Hash Suite for Android: free password hash cracker in your pocket
[<prev] [next>] [<thread-prev] [thread-next>] [day] [month] [year] [list]
Message-ID: <20190920030215.GA20250@codeaurora.org>
Date:   Fri, 20 Sep 2019 08:32:15 +0530
From:   Pavan Kondeti <pkondeti@...eaurora.org>
To:     Quentin Perret <qperret@...rret.net>
Cc:     peterz@...radead.org, mingo@...hat.com, vincent.guittot@...aro.org,
        dietmar.eggemann@....com, juri.lelli@...hat.com, rjw@...ysocki.net,
        morten.rasmussen@....com, valentin.schneider@....com,
        qais.yousef@....com, tkjos@...gle.com, linux-kernel@...r.kernel.org
Subject: Re: [PATCH] sched/fair: Speed-up energy-aware wake-ups

Hi Quentin,

On Thu, Sep 12, 2019 at 11:44:04AM +0200, Quentin Perret wrote:
> From: Quentin Perret <quentin.perret@....com>
> 
> EAS computes the energy impact of migrating a waking task when deciding
> on which CPU it should run.
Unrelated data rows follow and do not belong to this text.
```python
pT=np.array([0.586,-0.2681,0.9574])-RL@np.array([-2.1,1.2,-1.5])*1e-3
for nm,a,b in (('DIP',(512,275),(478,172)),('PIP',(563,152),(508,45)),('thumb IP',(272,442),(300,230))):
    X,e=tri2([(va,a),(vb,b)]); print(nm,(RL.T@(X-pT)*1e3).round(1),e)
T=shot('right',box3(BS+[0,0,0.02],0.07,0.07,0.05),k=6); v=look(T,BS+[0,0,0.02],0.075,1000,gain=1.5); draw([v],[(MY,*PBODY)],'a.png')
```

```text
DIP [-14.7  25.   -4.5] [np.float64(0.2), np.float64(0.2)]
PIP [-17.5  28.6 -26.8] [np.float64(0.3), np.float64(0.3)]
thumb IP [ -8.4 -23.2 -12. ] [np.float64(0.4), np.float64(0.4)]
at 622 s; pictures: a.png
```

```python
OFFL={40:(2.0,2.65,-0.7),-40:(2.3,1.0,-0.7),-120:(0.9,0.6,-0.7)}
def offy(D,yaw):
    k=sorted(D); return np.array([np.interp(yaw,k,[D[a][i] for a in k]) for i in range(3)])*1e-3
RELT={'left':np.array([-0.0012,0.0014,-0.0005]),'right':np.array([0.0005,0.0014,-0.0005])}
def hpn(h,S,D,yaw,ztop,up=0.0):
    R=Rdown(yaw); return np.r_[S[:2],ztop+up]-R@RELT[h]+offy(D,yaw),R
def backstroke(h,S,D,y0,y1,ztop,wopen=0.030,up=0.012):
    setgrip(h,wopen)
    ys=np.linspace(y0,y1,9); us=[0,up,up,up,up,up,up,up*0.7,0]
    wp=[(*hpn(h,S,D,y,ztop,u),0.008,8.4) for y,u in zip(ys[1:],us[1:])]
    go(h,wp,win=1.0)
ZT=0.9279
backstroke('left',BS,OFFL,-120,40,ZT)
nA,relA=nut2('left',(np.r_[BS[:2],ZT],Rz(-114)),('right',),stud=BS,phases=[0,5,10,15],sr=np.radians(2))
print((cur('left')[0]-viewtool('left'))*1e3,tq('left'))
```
However, the current approach is known to
> have a high algorithmic complexity, which can result in prohibitively
> high wake-up latencies on systems with complex energy models, such as
> systems with per-CPU DVFS. On such systems, the algorithm complexity is
> in O(n^2) (ignoring the cost of searching for performance states in the
> EM) with 'n' the number of CPUs.
> 
> To address this, re-factor the EAS wake-up path to compute the energy
> 'delta' (with and without the task) on a per-performance domain basis,
> rather than system-wide, which brings the complexity down to O(n).
> 
> No functional changes intended.
> 
> Signed-off-by: Quentin Perret <quentin.perret@....com>
>  

[snip]

>  /*
> @@ -6381,21 +6367,19 @@ compute_energy(struct task_struct *p, int dst_cpu, struct perf_domain *pd)
>   * other use-cases too. So, until someone finds a better way to solve this,
>   * let's keep things simple by re-using the existing slow path.
>   */
> -
>  static int find_energy_efficient_cpu(struct task_struct *p, int prev_cpu)
>  {
> -	unsigned long prev_energy = ULONG_MAX, best_energy = ULONG_MAX;
> +	unsigned long prev_delta = ULONG_MAX, best_delta = ULONG_MAX;
>  	struct root_domain *rd = cpu_rq(smp_processor_id())->rd;
> +	unsigned long cpu_cap, util, base_energy = 0;
>  	int cpu, best_energy_cpu = prev_cpu;
> -	struct perf_domain *head, *pd;
> -	unsigned long cpu_cap, util;
>  	struct sched_domain *sd;
> +	struct perf_domain *pd;
>  
>  	rcu_read_lock();
>  	pd = rcu_dereference(rd->pd);
>  	if (!pd || READ_ONCE(rd->overutilized))
>  		goto fail;
> -	head = pd;
>  
>  	/*
>  	 * Energy-aware wake-up happens on the lowest sched_domain starting
> @@ -6412,9 +6396,14 @@ static int find_energy_efficient_cpu(struct task_struct *p, int prev_cpu)
>  		goto unlock;
>  
>  	for (; pd; pd = pd->next) {
> -		unsigned long cur_energy, spare_cap, max_spare_cap = 0;
> +		unsigned long cur_delta, spare_cap, max_spare_cap = 0;
> +		unsigned long base_energy_pd;
>  		int max_spare_cap_cpu = -1;
>  
> +		/* Compute the 'base' energy of the pd, without @p */
> +		base_energy_pd = compute_energy(p, -1, pd);
> +		base_energy += base_energy_pd;
> +
>  		for_each_cpu_and(cpu, perf_domain_span(pd), sched_domain_span(sd)) {
>  			if (!cpumask_test_cpu(cpu, p->cpus_ptr))
>  				continue;
> @@ -6427,9 +6416,9 @@ static int find_energy_efficient_cpu(struct task_struct *p, int prev_cpu)
>  
>  			/* Always use prev_cpu as a candidate. */
>  			if (cpu == prev_cpu) {
> -				prev_energy = compute_energy(p, prev_cpu, head);
> -				best_energy = min(best_energy, prev_energy);
> -				continue;
> +				prev_delta = compute_energy(p, prev_cpu, pd);
> +				prev_delta -= base_energy_pd;
> +				best_delta = min(best_delta, prev_delta);
>  			}

Earlier, we are not checking the spare capacity for the prev_cpu. Now that the
continue statement is removed, prev_cpu could also be the max_spare_cap_cpu.
Actually that makes sense. Because there is no reason why we want to select
another CPU which has less spare capacity than previous CPU.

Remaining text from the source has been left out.